A phase 1 clinical trial for the first treatment to reset the immune system of multiple sclerosis (MS) patients showed the therapy was safe and dramatically reduced patients’ immune systems’ reactivity to myelin by 50 to 75 percent, according to new Northwestern Medicine research.
In MS, the immune system attacks and destroys myelin, the insulating layer that forms around nerves in the spinal cord, brain and optic nerve. When the insulation is destroyed, electrical signals can’t be effectively conducted, resulting in symptoms that range from mild limb numbness to paralysis or blindness.
“The therapy stops autoimmune responses that are already activated and prevents the activation of new autoimmune cells,” said Stephen Miller, the Judy Gugenheim Research Professor of Microbiology-Immunology at Northwestern University Feinberg School of Medicine. “Our approach leaves the function of the normal immune system intact. That’s the holy grail.”
The human trial is the translation of more than 30 years of preclinical research in Miller’s lab.
In the trial, the MS patients’ own specially processed white blood cells were used to stealthily deliver billions of myelin antigens into their bodies so their immune systems would recognize them as harmless and develop tolerance to them.
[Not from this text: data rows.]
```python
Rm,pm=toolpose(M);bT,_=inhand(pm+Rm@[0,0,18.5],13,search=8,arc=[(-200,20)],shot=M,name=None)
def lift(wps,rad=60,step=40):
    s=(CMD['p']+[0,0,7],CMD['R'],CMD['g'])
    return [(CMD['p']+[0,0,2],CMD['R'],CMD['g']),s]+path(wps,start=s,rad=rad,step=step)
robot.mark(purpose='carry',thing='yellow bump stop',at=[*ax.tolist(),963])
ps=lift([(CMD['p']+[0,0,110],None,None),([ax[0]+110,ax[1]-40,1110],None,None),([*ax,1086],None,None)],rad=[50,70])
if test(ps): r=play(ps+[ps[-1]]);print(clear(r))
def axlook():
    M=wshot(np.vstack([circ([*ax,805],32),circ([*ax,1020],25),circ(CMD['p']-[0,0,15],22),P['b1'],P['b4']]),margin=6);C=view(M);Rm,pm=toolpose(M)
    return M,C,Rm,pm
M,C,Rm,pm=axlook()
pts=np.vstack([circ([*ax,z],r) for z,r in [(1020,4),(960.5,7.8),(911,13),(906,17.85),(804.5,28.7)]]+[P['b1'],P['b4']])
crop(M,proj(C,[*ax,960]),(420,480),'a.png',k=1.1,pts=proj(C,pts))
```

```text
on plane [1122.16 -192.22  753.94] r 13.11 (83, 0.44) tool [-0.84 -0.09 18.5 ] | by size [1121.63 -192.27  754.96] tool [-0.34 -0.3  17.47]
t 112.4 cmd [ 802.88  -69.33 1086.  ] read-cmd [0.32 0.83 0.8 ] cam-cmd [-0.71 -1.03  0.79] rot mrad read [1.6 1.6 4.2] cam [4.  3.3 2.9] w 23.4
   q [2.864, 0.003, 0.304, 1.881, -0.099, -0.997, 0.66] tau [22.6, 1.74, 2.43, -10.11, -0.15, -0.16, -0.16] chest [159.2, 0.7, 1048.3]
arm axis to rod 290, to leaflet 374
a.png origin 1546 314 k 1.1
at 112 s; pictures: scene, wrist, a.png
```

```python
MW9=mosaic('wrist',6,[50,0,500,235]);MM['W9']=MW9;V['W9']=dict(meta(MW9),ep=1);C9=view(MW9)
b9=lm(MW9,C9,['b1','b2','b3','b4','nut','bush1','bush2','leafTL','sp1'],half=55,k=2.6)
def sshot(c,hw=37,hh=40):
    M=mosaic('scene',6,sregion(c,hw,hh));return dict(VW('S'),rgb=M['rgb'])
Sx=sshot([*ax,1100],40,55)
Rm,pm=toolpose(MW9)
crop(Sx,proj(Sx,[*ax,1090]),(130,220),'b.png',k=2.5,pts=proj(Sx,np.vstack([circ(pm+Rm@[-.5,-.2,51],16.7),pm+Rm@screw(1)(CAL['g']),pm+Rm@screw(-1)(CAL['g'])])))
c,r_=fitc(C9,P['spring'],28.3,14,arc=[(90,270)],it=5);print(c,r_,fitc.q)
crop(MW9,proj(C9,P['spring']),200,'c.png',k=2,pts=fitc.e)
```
Current therapies for MS suppress the entire immune system, making patients more susceptible to everyday infections and higher rates of cancer.
While the trial’s nine patients — who were treated in Hamburg, Germany — were too few to statistically determine the treatment’s ability to prevent the progression of MS, the study did show patients who received the highest dose of white blood cells had the greatest reduction in myelin reactivity.
The primary aim of the study was to demonstrate the treatment’s safety and tolerability. It showed the intravenous injection of up to 3 billion white blood cells with myelin antigens caused no adverse affects in MS patients. Most importantly, it did not reactivate the patients’ disease and did not affect their healthy immunity to real pathogens.
As part of the study, researchers tested patients’ immunity to tetanus because all had received tetanus shots in their lifetime. One month after the treatment, their immune responses to tetanus remained strong, showing the treatment’s immune effect was specific only to myelin.
The human safety study sets the stage for a phase 2 trial to see if the new treatment can prevent the progression of MS in humans. Scientists are currently trying to raise $1.5 million to launch the trial, which has already been approved in Switzerland. Miller’s preclinical research demonstrated the treatment stopped the progression of relapsing-remitting MS in mice.
“In the phase 2 trial we want to treat patients as early as possible in the disease before they have paralysis due to myelin damage.” Miller said. “Once the myelin is destroyed, it’s hard to repair that.”
In the trial, patients’ white blood cells were filtered out, specially processed and coupled with myelin antigens by a complex GMP manufacturing process developed by the study co-senior authors, Roland Martin, Mireia Sospedra, and Andreas Lutterotti and their team at the University Medical Center Hamburg-Eppendorf. Then billions of these dead cells secretly carrying the myelin antigens were injected intravenously into the patients. The cells entered the spleen, which filters the blood and helps the body dispose of aging and dying blood cells. During this process, the immune cells start to recognize myelin as a harmless and immune tolerance quickly develops. This was confirmed in the patients by immune assays developed and carried out by the research team in Hamburg.
This therapy, with further testing, may be useful for treating not only MS but also a host of other autoimmune and allergic diseases simply by switching the antigens attached to the cells. Previously published preclinical research by Miller showed the therapy’s effectiveness for type 1 diabetes and airway allergy (asthma) and peanut allergy.
The MS human trial relates directly to Miller’s recently published research in mice in which he used nanoparticles — rather than a patient’s white blood cells — to deliver the myelin antigen. Using a patient’s white blood cells is a costly and labor-intensive procedure. Miller’s study showed the nanoparticles, which are potentially cheaper and more accessible to a general population, could be as effective as the white blood cells as delivery vehicles. This nanoparticle technology has been licensed to Cour Pharmaceutical Development Company and is in preclinical development.